Abortion’s Selective Pressure on the American Electorate

by on June 29th, 2004

Currently tied for #11 on Blogdex, we find this statistical analysis of the effect of abortion on elections, which appears to be a relatively straightforward case of different reproductive rates. Republicans may have already increased their share of the electorate by 4%, and Democrats decreased theirs by 5%, as a result. And by 2020, those numbers may have tripled, giving Republicans a nationwide edge of nearly 3:2 (please note that this is an extrapolation, not a paraphrase from the article).

If they all vote, that is. Voter turnout in the 2000 Presidential election was only 51.3%, and in the 2002 Congressional election it was only 40.1%. With participation rates like that, a party could be as small as one-quarter of the population and still win consistently — if its adherents are motivated.

Now (via Instapundit) we find that Andrew Sullivan writes (with the word “fisking” in the link!):

“[Washington Post columnist] William Raspberry … should have the basic integrity to say that Moore’s movie is not just ‘sly’ but a fantastical piece of malevolent propaganda whose only connective thread is a pathological demonization of the President of the United States. Raspberry cannot have it both ways. And the fact that he tries to get away with it says a lot about how corrupted the left has become in our national discourse.”
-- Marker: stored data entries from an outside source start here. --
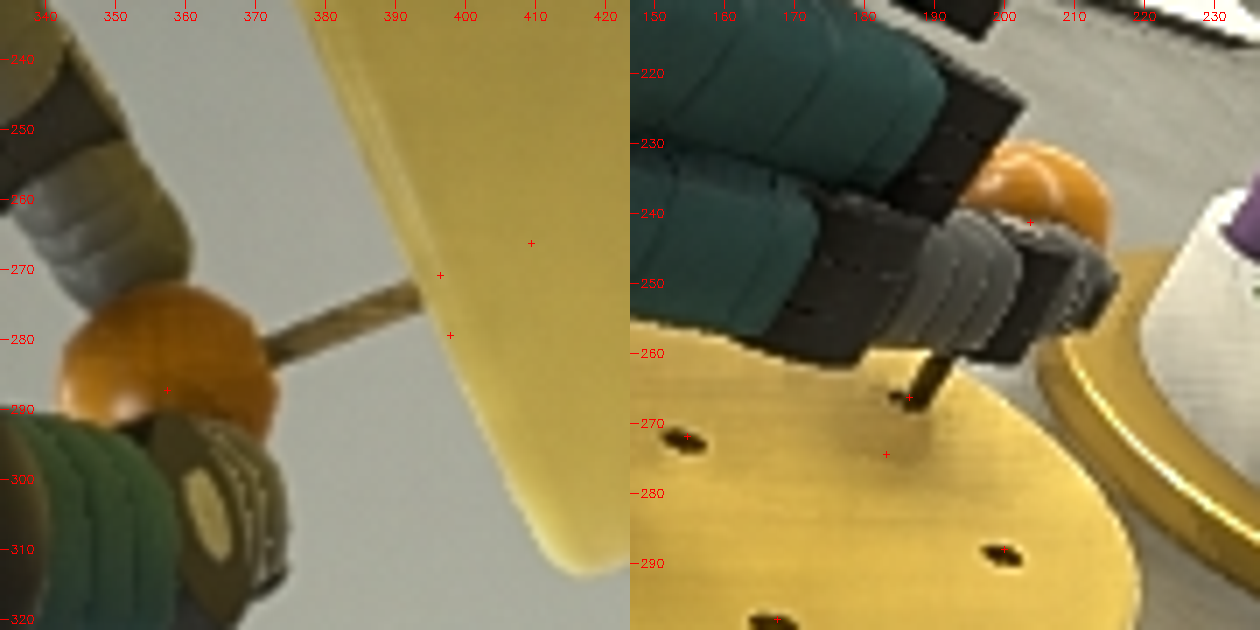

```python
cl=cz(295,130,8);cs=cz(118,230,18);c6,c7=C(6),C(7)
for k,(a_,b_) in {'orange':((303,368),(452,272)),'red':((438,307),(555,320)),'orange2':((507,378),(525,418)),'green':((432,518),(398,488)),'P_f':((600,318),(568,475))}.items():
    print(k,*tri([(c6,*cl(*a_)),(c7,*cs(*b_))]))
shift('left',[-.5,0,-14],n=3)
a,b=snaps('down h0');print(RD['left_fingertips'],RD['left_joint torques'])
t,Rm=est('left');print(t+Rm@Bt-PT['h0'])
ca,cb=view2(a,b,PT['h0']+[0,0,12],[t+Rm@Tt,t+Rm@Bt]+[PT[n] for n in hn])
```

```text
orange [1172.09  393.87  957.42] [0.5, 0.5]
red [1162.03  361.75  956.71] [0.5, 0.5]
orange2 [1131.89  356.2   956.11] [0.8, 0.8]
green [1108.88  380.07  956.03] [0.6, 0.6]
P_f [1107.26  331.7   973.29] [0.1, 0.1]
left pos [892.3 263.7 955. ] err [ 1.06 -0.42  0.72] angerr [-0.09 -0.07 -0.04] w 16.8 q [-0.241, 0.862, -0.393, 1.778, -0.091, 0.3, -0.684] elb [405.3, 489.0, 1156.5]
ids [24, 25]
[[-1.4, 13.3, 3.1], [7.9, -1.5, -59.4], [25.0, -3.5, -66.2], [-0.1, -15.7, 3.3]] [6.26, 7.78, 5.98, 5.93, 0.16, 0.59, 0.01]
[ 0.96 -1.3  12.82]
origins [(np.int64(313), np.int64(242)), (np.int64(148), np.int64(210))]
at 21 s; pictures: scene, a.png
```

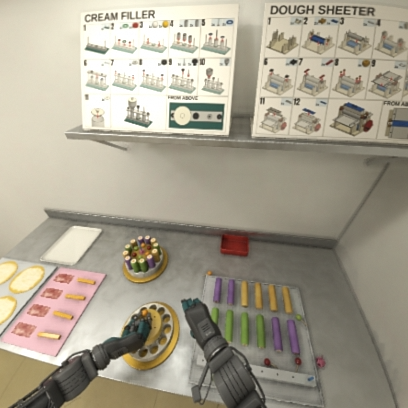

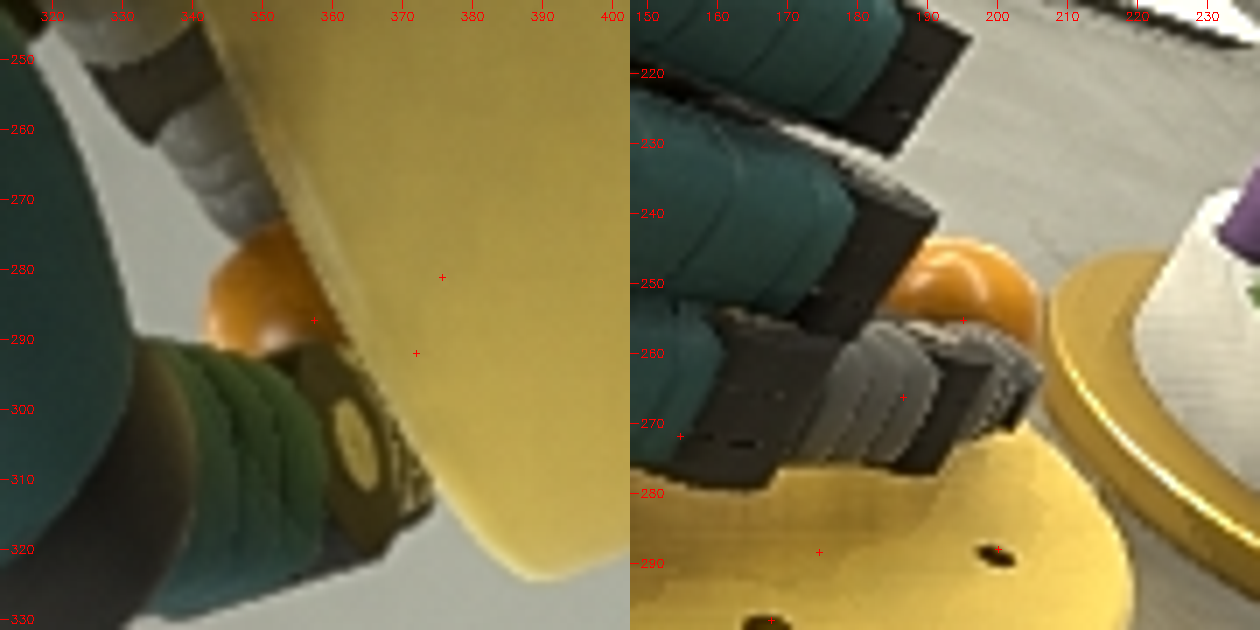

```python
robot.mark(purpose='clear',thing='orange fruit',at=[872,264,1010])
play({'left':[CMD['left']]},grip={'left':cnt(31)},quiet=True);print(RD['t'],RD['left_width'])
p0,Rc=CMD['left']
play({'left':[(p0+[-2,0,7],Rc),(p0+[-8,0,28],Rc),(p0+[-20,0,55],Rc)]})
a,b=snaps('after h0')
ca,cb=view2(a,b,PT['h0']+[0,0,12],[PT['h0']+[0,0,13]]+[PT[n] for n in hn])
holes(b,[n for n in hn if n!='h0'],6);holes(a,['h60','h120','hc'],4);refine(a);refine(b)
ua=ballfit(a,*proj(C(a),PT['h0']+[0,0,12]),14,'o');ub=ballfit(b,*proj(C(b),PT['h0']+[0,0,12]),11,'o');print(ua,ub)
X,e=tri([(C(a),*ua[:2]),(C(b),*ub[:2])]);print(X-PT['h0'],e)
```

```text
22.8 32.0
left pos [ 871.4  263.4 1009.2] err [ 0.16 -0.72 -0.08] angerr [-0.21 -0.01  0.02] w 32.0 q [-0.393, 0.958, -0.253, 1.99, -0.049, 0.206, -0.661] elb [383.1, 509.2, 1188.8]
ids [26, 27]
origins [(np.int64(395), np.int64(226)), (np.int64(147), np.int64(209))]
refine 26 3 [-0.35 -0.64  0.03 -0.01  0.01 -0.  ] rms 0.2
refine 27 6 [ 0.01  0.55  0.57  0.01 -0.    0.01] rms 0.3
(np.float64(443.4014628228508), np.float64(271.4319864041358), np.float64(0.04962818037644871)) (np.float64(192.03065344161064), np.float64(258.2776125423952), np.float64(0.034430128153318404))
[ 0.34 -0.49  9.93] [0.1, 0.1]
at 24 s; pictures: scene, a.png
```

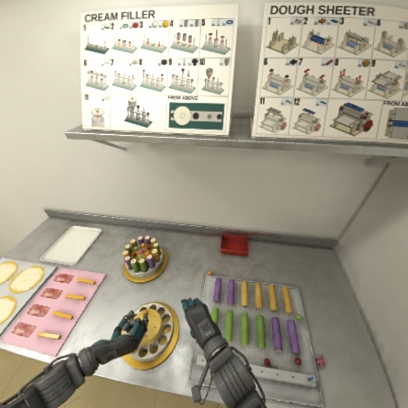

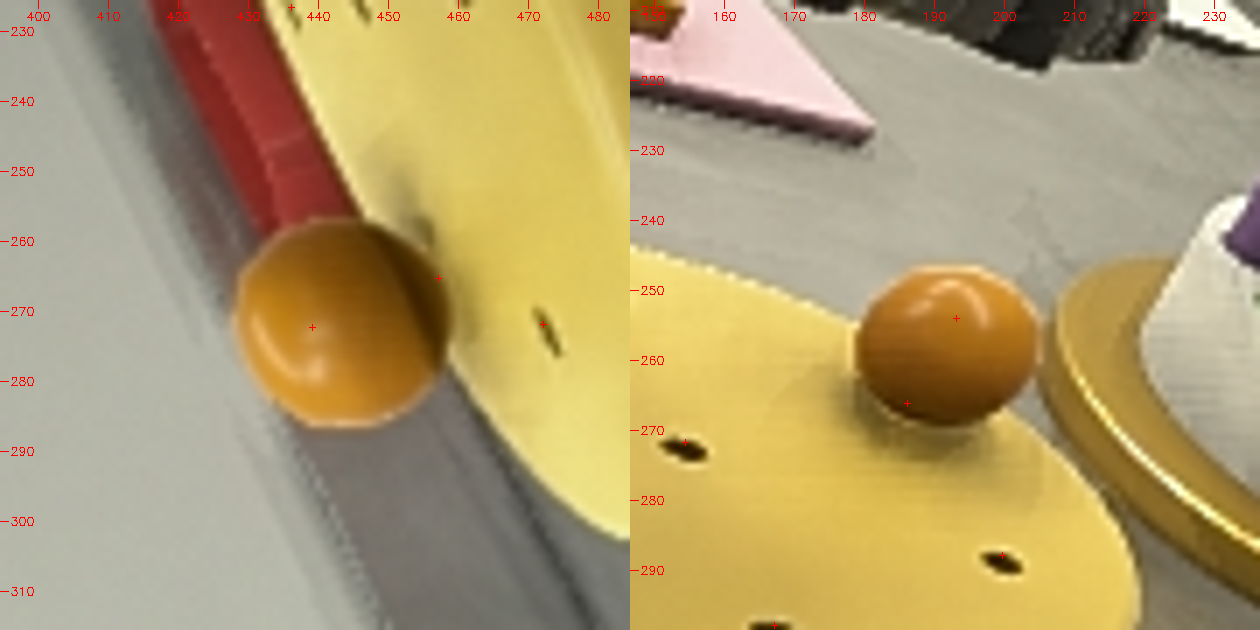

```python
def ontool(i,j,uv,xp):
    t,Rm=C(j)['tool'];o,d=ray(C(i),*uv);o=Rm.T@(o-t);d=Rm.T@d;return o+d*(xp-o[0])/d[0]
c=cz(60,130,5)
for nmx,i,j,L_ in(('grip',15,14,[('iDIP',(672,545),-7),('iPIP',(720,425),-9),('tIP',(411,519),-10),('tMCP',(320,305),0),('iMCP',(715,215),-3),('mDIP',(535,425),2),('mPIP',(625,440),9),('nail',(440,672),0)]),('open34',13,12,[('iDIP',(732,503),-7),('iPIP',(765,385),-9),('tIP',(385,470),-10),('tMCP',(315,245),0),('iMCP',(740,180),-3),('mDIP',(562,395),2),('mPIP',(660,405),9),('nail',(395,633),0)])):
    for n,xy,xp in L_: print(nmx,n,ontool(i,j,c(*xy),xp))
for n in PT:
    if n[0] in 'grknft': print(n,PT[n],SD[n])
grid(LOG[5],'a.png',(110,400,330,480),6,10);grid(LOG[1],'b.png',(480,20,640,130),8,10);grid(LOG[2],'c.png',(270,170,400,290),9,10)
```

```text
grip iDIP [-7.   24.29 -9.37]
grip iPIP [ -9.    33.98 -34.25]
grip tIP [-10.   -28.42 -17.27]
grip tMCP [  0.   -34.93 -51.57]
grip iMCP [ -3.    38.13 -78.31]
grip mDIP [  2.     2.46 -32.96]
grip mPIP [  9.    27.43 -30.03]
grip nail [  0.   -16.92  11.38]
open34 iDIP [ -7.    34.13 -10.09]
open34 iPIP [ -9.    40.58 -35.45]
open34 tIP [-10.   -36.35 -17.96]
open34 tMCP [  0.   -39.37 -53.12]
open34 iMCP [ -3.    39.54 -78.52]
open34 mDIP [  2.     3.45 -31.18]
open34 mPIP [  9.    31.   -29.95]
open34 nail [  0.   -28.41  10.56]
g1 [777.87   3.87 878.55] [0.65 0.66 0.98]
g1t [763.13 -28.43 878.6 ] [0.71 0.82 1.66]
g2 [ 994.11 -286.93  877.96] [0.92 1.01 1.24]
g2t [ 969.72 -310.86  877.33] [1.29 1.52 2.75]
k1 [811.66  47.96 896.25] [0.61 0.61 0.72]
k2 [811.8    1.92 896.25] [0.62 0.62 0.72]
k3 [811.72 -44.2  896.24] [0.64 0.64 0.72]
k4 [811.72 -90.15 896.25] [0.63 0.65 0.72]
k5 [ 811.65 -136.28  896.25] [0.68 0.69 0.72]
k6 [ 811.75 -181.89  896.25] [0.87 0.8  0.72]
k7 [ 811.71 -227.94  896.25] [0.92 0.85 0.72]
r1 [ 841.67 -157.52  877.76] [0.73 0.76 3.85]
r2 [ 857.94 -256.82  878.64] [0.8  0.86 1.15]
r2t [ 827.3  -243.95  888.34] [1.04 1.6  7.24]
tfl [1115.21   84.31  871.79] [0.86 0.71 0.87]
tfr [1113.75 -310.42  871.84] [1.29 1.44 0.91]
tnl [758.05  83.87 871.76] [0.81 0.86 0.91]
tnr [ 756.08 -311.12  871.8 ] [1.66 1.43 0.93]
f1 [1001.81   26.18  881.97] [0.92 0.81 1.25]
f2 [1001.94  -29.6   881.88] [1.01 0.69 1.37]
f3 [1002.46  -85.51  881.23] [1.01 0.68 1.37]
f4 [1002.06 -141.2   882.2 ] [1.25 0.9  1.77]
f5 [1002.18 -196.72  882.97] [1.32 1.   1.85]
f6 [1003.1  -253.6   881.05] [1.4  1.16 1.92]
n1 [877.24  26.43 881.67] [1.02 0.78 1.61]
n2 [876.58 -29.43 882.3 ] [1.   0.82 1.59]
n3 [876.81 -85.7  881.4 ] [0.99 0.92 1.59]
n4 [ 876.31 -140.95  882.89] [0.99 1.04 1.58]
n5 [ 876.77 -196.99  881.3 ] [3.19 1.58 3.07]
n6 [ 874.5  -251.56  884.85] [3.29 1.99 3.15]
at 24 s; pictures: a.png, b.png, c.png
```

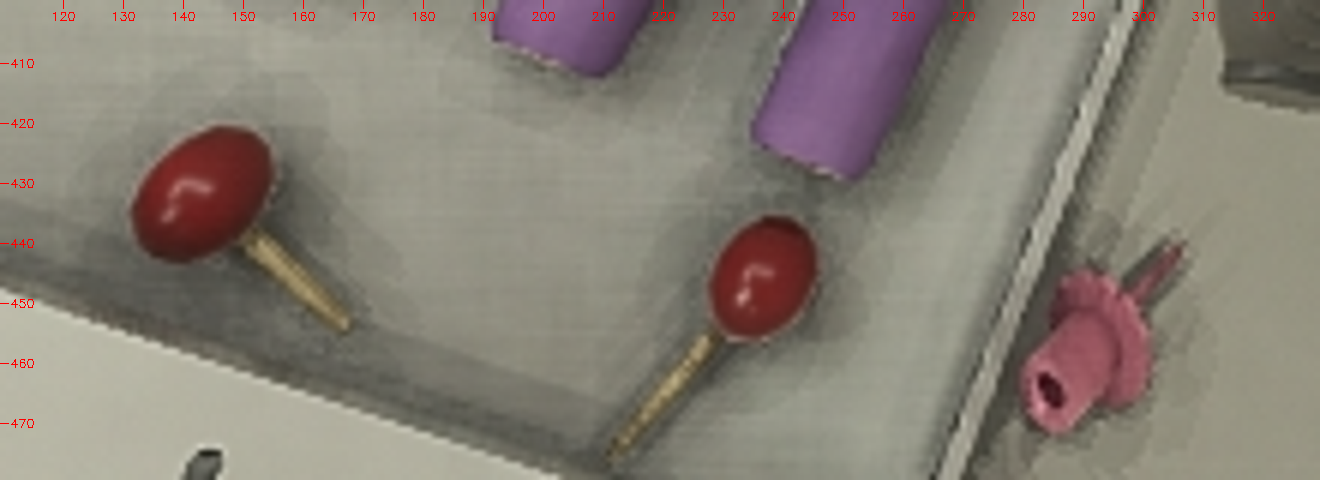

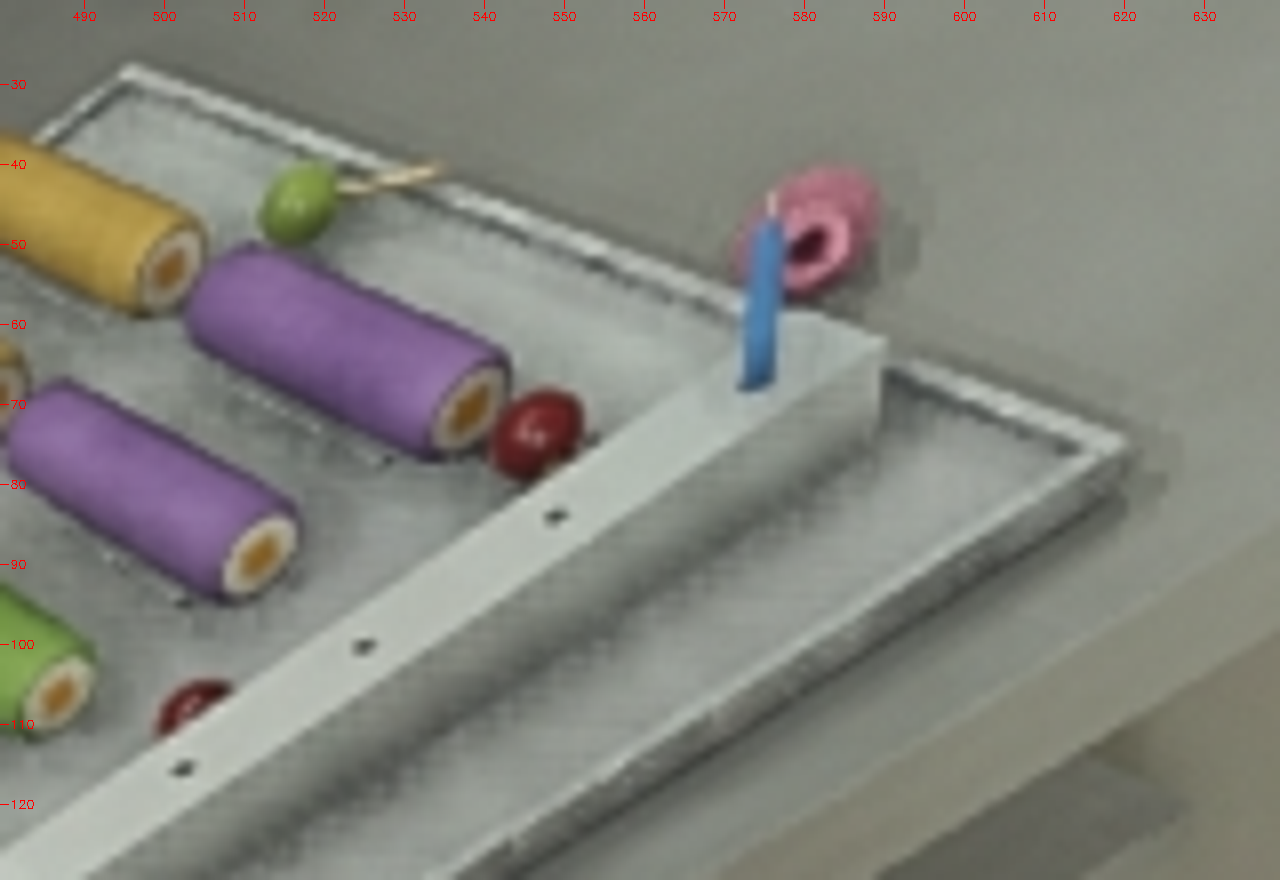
Uh, OK. Corruption’s in the eye of the beholder, I guess. But if the left is experiencing a demographic decline — and it almost certainly is — then its easiest method of countering that decline may be to get its constituencies riled up so that they’ll go to the polls in disproportionate numbers. Human nature being what it is, Yeats‘ “The best lack all convictions, while the worst/Are full of passionate intensity” comes into play.

This is a somewhat testable hypothesis. If I’m right, rhetoric will become more strident, and undoubtedly more distateful to many people; but Democratic defeats will be fewer in number than a straight-line extrapolation of their support would predict.